10. The flat cathode-ray tube according to claim 9, with said multiple-layered support members further comprising of a predetermined amount of nickel and cobalt.

11. The flat cathode-ray tube according to claim 2, with said vertical part comprising of a short side and a long side, said long side coupled with said short side, said short side having a cut portion of a predetermined depth, said cut portion accommodating mobility of said support members.

12. The flat cathode-ray tube according to claim 11, with said long side having a cut portion of a predetermined depth.

13. The flat cathode-ray tube according to claim 11, with said cut portions being on the corners of said short side.

14. The flat cathode-ray tube according to claim 1, with said multiple-layers of said support members being a flat laminate structure.

15. An apparatus, comprising of a shadow mask frame having a support member supporting a shadow mask of a cathode-ray tube, said support member comprising of a plurality of layers, with one plane of said shadow mask being connected to rising edges of the multiple-layered plane of said support members.

16. The apparatus according to claim 15, with the respective layers of said support member being made of materials having the same coefficient of thermal expansion.

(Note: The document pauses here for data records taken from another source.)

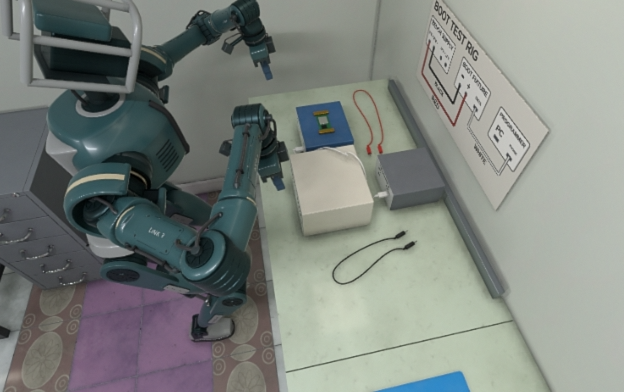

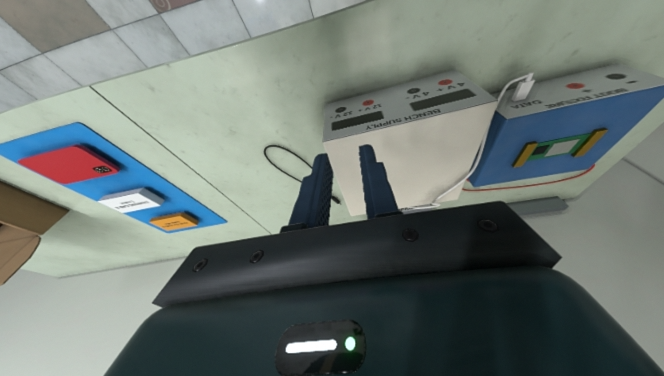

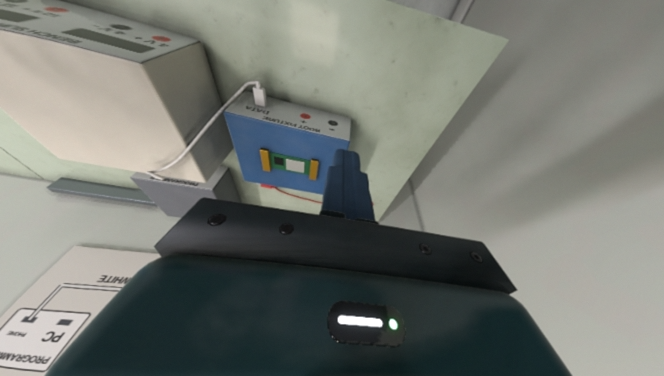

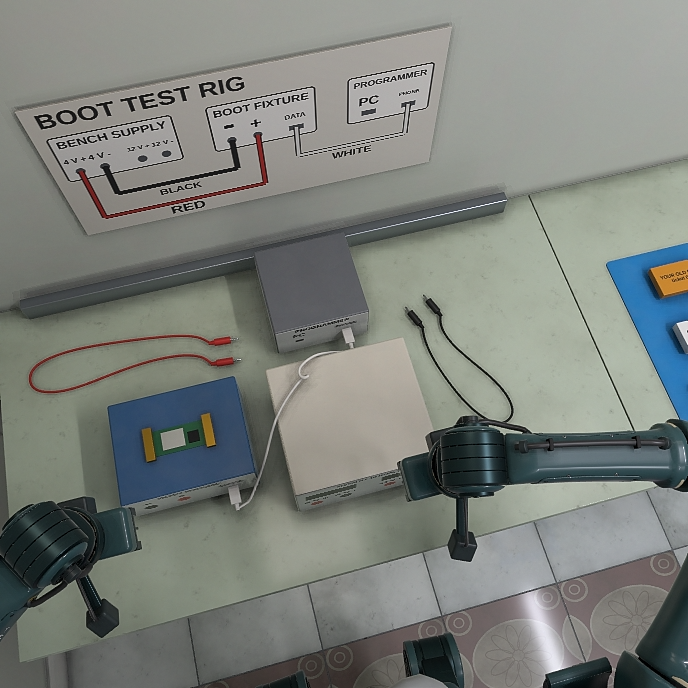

17. The apparatus according to claim 16, with said support member having corners partially cut accommodating mobility of said support members.

18. The apparatus according to claim 17, further comprising:

an inner shield; and

a clip inserted through a hole in said inner shield and a hole formed on said support member to secure said inner shield to said support member.

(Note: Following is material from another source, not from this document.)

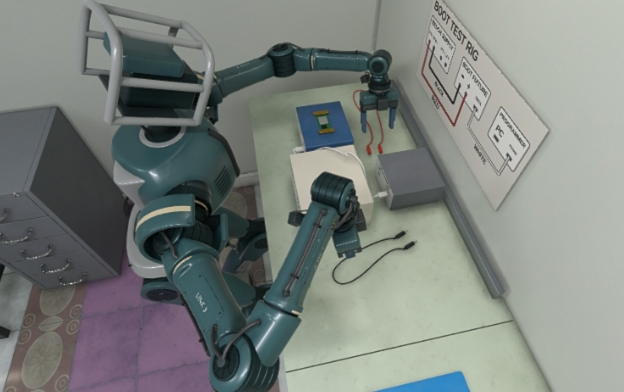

19. The apparatus according to claim 18, with said support member having rising edges of each one of said plurality of layers connecting with said shadow mask.

20. The apparatus according to claim 19, with said support member having an L-shaped cross section and a vertical part connected to said shadow mask and a horizontal part bent and axially extending from said vertical part.

21. The apparatus according to claim 20, with said plurality of layers of said support members being a flat laminate structure comprising of a metallic material.

22. A method, comprising the steps of:

forming support members having a plurality of layers and rising edges, said support members continuously connected to form a frame supporting a shadow mask of flat cathode-ray tube, with one plane of said shadow mask being connected to rising edges of a plane of said plurality of layers of said support member;

coupling said shadow mask to said rising edges of said support member; and

coupling an inner shield to said support members.

23. The method according to claim 22, with said step of forming said support members, further comprising of said support member having an L-shaped cross section and having a vertical part connected to said shadow mask and a horizontal part bent and axially extending from said vertical part.

24. The method according to claim 23, with said step of coupling said inner shield, comprising of inserting a clip through said inner shield and a hole formed on said horizontal part to connect said inner shield to said horizontal part of said support member.

25. The method according to claim 23, with the one plane of said shadow mask being connected to said rising edges of a plane of said plurality of layers of said support member by welding.

26. The method according to claim 25, with the respective layers of said support member being made of materials having the same coefficient of thermal expansion.

27. The method according to claim 26, with said step of forming said support members further comprising of partially cutting the corners of one of said support members accommodating mobility of one of said support members.